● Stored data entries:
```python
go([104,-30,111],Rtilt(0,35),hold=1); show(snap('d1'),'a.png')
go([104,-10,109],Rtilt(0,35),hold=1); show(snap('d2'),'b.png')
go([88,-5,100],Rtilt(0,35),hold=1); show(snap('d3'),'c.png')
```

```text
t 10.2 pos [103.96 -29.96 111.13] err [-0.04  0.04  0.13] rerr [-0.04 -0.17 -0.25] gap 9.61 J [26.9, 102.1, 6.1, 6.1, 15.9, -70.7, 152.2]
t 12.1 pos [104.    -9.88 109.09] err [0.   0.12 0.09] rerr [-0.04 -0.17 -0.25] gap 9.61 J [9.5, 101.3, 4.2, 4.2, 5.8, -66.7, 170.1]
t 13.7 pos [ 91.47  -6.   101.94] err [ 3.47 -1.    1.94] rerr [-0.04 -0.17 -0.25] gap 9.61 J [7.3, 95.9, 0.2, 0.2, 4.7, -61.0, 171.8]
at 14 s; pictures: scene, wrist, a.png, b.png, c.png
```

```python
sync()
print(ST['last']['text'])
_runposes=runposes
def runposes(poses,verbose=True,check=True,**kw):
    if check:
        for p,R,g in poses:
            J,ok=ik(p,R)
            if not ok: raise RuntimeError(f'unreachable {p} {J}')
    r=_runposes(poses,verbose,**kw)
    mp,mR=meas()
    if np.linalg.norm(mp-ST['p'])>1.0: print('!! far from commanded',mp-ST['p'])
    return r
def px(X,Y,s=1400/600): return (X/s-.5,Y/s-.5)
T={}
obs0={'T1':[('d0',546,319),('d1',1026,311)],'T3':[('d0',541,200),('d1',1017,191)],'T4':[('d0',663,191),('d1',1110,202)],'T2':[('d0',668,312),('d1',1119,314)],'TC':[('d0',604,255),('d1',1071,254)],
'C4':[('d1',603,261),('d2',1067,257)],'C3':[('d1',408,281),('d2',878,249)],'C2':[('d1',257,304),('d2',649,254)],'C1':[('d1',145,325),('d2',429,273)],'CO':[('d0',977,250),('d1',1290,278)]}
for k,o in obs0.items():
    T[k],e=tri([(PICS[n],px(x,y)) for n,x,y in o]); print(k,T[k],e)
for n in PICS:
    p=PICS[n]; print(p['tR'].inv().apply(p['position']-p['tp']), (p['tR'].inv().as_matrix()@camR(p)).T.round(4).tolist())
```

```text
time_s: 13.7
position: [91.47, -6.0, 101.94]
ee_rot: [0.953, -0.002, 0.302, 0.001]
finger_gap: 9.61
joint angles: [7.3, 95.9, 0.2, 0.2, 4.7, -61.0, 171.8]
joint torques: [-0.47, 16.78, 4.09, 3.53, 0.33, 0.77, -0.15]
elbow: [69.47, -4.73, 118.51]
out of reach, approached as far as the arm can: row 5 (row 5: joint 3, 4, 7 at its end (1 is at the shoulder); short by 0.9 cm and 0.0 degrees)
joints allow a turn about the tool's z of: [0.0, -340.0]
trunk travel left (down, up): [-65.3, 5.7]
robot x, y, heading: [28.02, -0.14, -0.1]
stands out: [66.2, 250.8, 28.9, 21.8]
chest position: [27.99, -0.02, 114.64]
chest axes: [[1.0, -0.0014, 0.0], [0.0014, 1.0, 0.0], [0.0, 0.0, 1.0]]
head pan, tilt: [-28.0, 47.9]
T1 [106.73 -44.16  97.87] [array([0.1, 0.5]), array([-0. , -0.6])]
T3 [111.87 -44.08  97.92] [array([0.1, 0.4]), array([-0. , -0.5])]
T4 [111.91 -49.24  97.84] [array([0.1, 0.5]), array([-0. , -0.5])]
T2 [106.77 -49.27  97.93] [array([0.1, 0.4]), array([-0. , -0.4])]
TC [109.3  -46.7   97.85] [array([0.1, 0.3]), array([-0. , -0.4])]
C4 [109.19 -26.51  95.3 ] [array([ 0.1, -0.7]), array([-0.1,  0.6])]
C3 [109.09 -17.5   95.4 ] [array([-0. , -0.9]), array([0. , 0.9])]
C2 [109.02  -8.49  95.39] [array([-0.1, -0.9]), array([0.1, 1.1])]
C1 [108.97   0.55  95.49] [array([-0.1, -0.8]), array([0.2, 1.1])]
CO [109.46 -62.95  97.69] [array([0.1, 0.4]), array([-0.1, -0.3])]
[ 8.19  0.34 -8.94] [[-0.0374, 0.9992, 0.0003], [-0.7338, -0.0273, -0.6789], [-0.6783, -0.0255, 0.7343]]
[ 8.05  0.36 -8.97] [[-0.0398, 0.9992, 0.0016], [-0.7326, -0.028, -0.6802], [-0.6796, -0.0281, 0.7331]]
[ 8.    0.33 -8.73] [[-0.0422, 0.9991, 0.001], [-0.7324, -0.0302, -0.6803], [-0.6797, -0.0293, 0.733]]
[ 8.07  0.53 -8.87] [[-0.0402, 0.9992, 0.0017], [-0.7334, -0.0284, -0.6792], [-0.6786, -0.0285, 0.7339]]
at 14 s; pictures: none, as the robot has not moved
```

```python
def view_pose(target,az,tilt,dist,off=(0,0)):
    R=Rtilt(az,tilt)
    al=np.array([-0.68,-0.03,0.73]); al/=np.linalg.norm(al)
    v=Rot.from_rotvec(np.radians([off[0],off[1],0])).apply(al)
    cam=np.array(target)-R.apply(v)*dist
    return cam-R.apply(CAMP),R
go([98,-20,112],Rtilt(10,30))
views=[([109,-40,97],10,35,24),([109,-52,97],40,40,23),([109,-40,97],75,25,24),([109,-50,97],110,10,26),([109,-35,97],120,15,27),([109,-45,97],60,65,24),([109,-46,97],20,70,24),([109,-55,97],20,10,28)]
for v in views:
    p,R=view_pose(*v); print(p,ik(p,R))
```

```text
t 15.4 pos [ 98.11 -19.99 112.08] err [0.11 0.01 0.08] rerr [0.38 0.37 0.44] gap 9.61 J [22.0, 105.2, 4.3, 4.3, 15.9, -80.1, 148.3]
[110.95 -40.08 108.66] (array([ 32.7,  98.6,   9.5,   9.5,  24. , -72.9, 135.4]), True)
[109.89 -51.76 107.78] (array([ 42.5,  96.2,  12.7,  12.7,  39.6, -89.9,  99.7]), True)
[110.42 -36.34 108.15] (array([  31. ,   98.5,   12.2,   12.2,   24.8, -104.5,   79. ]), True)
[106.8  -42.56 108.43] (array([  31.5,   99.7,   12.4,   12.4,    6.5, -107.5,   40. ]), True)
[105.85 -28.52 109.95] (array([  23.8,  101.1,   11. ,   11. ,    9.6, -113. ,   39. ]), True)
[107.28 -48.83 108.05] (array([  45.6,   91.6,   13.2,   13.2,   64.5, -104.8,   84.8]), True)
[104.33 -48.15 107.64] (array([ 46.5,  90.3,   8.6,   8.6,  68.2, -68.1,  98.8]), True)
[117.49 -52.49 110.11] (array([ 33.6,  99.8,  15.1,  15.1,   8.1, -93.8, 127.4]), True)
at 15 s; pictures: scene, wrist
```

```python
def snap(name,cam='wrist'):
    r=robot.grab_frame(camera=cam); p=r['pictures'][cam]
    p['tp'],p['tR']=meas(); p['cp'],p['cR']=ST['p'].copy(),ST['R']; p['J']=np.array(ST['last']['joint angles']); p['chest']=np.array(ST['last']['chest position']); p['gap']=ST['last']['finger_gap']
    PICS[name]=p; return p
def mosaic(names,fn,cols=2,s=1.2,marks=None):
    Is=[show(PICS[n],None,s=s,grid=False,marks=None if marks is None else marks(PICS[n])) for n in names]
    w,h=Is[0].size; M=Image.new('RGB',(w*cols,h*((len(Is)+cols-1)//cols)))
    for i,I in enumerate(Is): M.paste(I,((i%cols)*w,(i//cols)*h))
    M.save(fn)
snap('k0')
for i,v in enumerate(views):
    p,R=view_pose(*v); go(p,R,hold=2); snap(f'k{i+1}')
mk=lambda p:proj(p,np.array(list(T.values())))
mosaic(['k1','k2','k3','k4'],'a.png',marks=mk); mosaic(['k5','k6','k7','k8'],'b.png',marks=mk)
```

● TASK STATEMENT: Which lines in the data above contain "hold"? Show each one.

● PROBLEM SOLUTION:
go([104,-30,111],Rtilt(0,35),hold=1); show(snap('d1'),'a.png')
go([104,-10,109],Rtilt(0,35),hold=1); show(snap('d2'),'b.png')
go([88,-5,100],Rtilt(0,35),hold=1); show(snap('d3'),'c.png')
    p,R=view_pose(*v); go(p,R,hold=2); snap(f'k{i+1}')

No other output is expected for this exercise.